Nike, Inc. Case
Autor: ngpitts49 • October 15, 2016 • Case Study • 1,754 Words (8 Pages) • 834 Views
Nike, Inc., a company that has been in business since 1964, is a part of the consumer goods industry, operating in the personal goods industry sector. Nike manufactures textiles of apparel, footwear, and accessories. According to Lutz (2015) Nike, “…controls a shocking 62% of US brand share of sneakers,” (Para. 1). This shows that Nike is the leader in its industry, controlling more than half of the market. Lutz (2015) proclaimed that Nike has 3 major operating risks associated with the company. The three operating risks are consumers no longer wanting to purchase athletic wear, the continued growth of Under Armor, and China no longer being a growth for Nike (Lutz, 2015). Nike depends on the sale of its athletic wear to continue with the growth of the company. If consumers are no longer purchasing the athletic wear Nike will not receive the capital anticipated from that area. This is a risk that Nike hopes to avoid.
Under Armor has emerged as a contender in the market. With its successful marketing strategies, Under Armor is proving to be a competitor that could have a huge impact on Nike’s continued market dominance. Under Armor has emerged in the market due to its endorsement of famous athletes. This is a dynamic marketing strategy for Under Armor to help build its brand. Nike has also endorsed famous athletes to help attract consumers to its brand and this continues to remain positive for Nike. Nike must continue to find ways to remain number one in the market without worrying about the growth of Under Armor. Although Under Armor receives less than a third of the revenue Nike earns, its continued growth shows that it has the potential to pose a threat to Nike in the future (Lutz, 2015).
The third operating risk that Nike faces is the possible disappointment of lacking in athletic wear sales in China. Nike depends on its sales force in the Chinese market. Nike has tapped into global markets and receives profits from companies worldwide. This makes Nike continue to remain number one in its industry. The company believes that they have the potential to earn huge profits in China. If Nike is not successful in the Chinese market the way they intend to be this would have a negative impact on the company’s growth in that country, which poses an operating risk for the company overall.
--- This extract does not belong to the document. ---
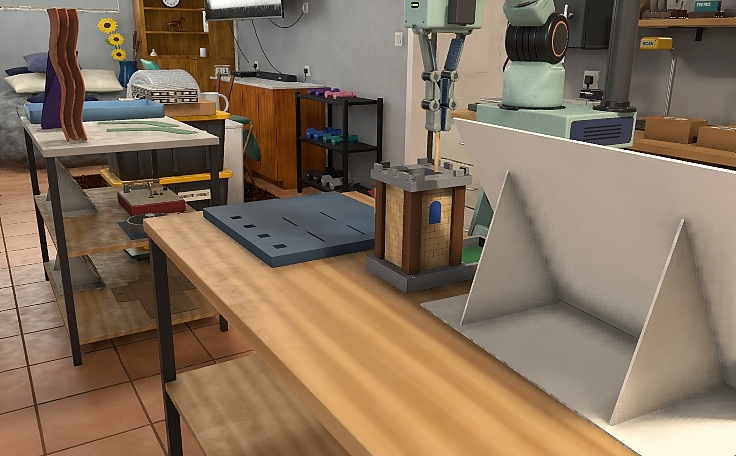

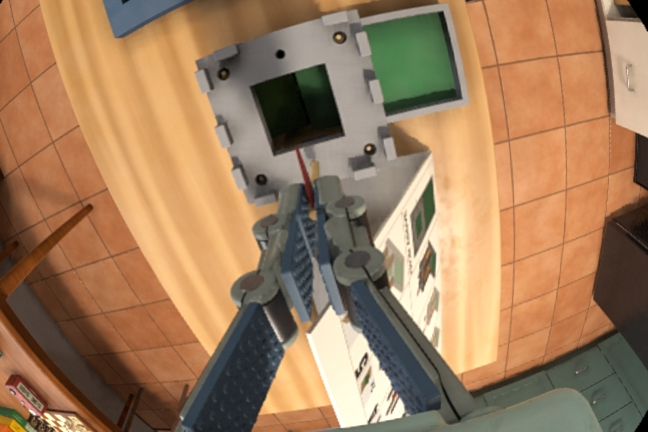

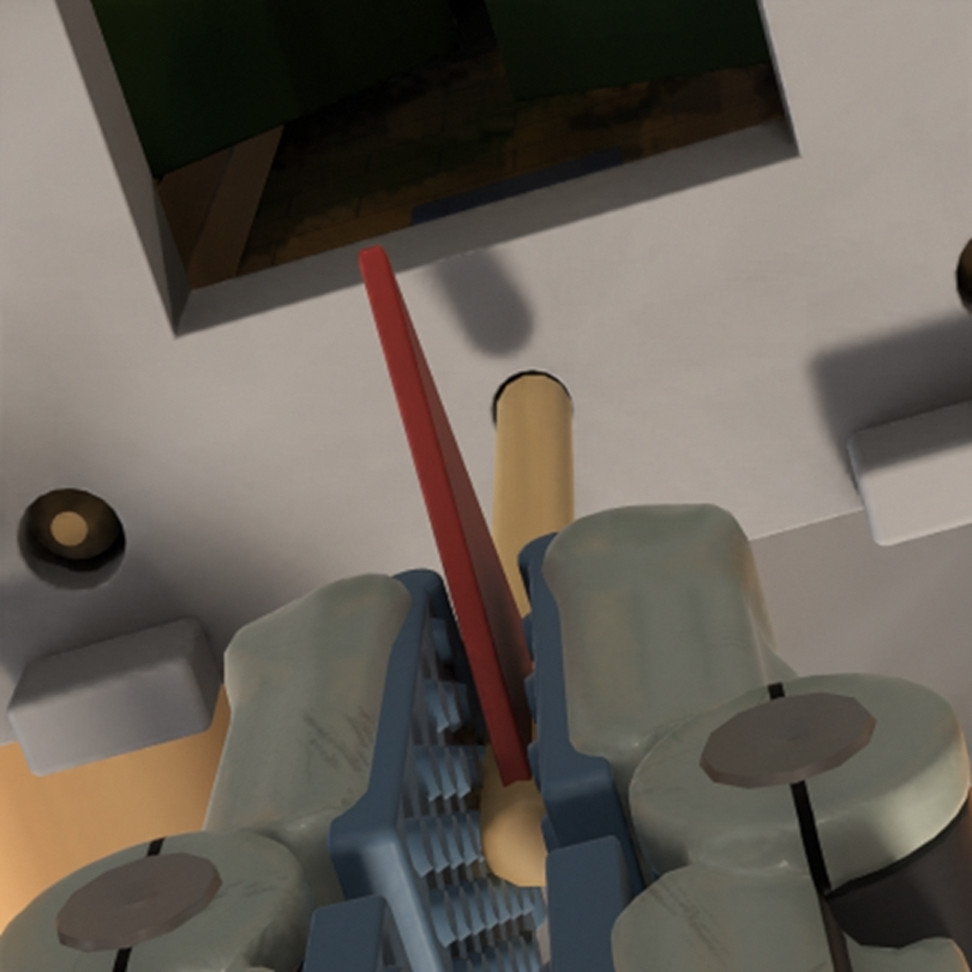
Nike uses equity and debt to finance its company. The capital structure is unlevered equity. The company has the leverage needed to make the company look more attractive. Nike has both short-term and long-term debt in the form of bonds and other securities. Stock Analysis on Net (2016) provides the financial information needed to examine and analyze Nike’s ratios for profitability, liquidity, leverage, and solvency. The ratios are calculated to help determine the company’s strengths and weaknesses. In regards to the debt to total capitalization ratio as of May 31, 2015, Nike is operating at a ratio of 0.09 (Stock Analysis on Net, 2016). The total debt was $1,260 million and the Shareholders’ equity was $12,707 million (Stock Analysis on Net, 2016). The total capital totaled $13,967 million (Stock Analysis on Net, 2016). When calculating the debt-to-capitalization ratio $1,260 million/$13,967 million it equals 0.09 (Stock Analysis on Net, 2016). Nike does not have any preferred stock. The company only has common stock.